Keduanya kembali berpelukan. Isak tangis mulai terdengar pelan. Bahagia
dalam haru. " Maaf Tari… aku harus menikah terlebih dahulu. Aku takut jika
terlalu larut dalam perusahaan nanti…aku bisa sibuk dan lupa nikah. Lucu ya kedengarannya
? tapi memang begitu kemarin nasehat orangtuaku di rumah. Nah, kamu sendiri
gimana kuliahnya ? " Wajah mentari mendadak berubah muram.
" Yaah.. kamu tahu sendiri kan dengan Mr. Kosmo ( julukan untuk dosen
paling killer dikampus ) ? Beliau tuh sangat teliti kalo pas ngoreksi. Tapi
apapun, aku usahakan September ini aku udah angkat kaki dari kampus ini. Eh…
tapi jangan lupa doain ya Wid..! ".
" Jelas dong… mau didoakan cepet wisuda atau cepet nikah ? " .
" Cepet Nikah dong !!! eh… maksudku kalo bisa dua-duanya dapet
gituu.. " .
" Iya non.. aku juga tak tega membiarkanmu menjadi bidadari ketinggalan
kereta ! "
Buuk ! Serasa ucapan Wida yang terakhir bagai tendangan karatenya yang tepat
mengenai ulu hati Mentari. Sakit memang, tapi Tari sadar sahabatnya itu hanya
ingin memberikan motivasi padanya untuk tetap tegar ! Selepas kepergian Wida,
Tari kembali merenung dalam kamar. Tangannya asyik membolak-balik undangan
Wida. Ah..ini bukan yang pertama bagi Mentari. Bukan yang pertama kali Mentari
ketinggalan kereta, seperti kata Wida.
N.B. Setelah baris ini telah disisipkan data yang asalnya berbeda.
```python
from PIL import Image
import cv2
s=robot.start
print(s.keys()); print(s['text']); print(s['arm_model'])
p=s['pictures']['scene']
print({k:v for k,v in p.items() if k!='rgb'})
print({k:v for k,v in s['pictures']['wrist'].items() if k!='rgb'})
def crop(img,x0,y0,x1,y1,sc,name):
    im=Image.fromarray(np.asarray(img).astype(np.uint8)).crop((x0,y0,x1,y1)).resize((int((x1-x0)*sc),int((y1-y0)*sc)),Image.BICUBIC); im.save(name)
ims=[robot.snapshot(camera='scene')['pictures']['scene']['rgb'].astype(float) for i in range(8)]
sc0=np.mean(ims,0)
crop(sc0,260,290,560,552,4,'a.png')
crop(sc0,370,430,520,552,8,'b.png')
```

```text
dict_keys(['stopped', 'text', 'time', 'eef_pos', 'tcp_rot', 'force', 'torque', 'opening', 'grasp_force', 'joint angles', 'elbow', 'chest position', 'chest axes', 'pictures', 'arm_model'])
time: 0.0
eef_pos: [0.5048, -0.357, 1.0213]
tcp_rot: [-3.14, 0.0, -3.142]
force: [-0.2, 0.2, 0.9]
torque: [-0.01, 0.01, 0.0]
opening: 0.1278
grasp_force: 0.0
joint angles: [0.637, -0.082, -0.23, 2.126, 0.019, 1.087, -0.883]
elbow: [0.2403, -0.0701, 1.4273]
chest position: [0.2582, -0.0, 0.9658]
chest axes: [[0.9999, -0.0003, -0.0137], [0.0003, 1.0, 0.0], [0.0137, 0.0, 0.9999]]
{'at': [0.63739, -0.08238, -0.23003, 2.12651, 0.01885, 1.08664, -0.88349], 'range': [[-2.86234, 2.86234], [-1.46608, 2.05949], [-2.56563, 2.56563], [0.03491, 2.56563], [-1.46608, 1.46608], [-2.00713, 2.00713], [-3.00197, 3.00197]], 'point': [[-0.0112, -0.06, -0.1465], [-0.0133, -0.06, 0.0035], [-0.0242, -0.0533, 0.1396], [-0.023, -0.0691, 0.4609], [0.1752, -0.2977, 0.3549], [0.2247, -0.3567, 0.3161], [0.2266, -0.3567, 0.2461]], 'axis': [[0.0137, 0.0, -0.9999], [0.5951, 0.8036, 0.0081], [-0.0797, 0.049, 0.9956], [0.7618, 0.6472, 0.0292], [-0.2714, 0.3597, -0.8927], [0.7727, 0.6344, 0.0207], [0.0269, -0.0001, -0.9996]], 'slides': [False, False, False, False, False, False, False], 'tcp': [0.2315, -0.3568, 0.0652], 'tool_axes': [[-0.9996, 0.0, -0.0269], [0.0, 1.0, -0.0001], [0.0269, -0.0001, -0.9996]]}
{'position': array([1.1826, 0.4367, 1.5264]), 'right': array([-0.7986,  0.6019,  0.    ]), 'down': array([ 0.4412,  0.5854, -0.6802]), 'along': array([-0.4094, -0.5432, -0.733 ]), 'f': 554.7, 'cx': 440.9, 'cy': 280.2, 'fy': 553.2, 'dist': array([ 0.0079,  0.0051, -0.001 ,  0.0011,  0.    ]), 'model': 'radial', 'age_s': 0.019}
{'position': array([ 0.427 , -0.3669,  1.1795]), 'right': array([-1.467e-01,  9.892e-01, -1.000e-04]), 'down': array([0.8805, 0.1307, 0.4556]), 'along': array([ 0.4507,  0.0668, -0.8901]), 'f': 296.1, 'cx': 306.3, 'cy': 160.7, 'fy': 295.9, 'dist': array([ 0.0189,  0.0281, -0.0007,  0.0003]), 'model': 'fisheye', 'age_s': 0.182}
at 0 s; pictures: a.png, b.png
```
Seminggu yang lalu Dina, teman
seangkatannya nikah dapat anak Medan.
Bahkan sebulan yang lalu malahan si
centil Tasya, adik kelasnya dua tingkat, sukses di lamar teman satu jurusannya
! Tari menghidupkan PC-nya yang setia menemani hari-hari kuliahnya selama lima
tahun terakhir ini. Dibukanya sebuah file di program Corel Draw. Nampak di
layar sebuah desain undangan pernikahan yang anggun dan manis. Tertulis
di dalamnya…
Menikah : MENTARI CANDRASARI bin H. RAHMAT dengan .. MR. MOST
WANTED !!! ! Mentari termenung berkaca-kaca. File itu sudah setahun lebih
dibuka dan diedit, tanpa tahu kapan akan diprint dan digunakan.
*******************
Rumah Mentari yang anggun , di sisi utara pulau jawa, dua tahun yang
lampau.
Matahari pagi yang cerah menemani keluarga Mentari. Kemarin sore Tari, putri
satu-satunya keluarga Haji Rahmat, baru saja datang dari Jakarta. Mereka
berkumpul hangat di ruang keluarga.
Hari itu terasa istimewa bagi pak Rahmat, ayah Mentari, dan juga bagi
ibunya. Tapi tidak bagi Mentari. ..ada seorang dari masa lalu yang tiba-tiba
dibicarakan oleh bapak ibunya. Andri, teman sekolahnyanya saat SMU dulu,
sepekan yang lalu menelpon Haji Rahmat. Tari penasaran meski ia tak merasa
punya alasan untuk penasaran.
“ Bapak kenal Andri juga ya Pak ? “.
“ Oo.. bukan kenal lagi Tari, Bapaknya itu kan pak Joko toh ? Beliau dulu
kawan Bapak semasa masih muda merantau di Jakarta. Kami sama-sama ngontrak
rumah di Tanah Abang, sebelum akhirnya Bapak dipanggil kakekmu untuk nikah sama
ibumu ini.. “ .
“ Lalu ? apa maksudnya seminggu yang lalu ia menelpon Bapak ?“.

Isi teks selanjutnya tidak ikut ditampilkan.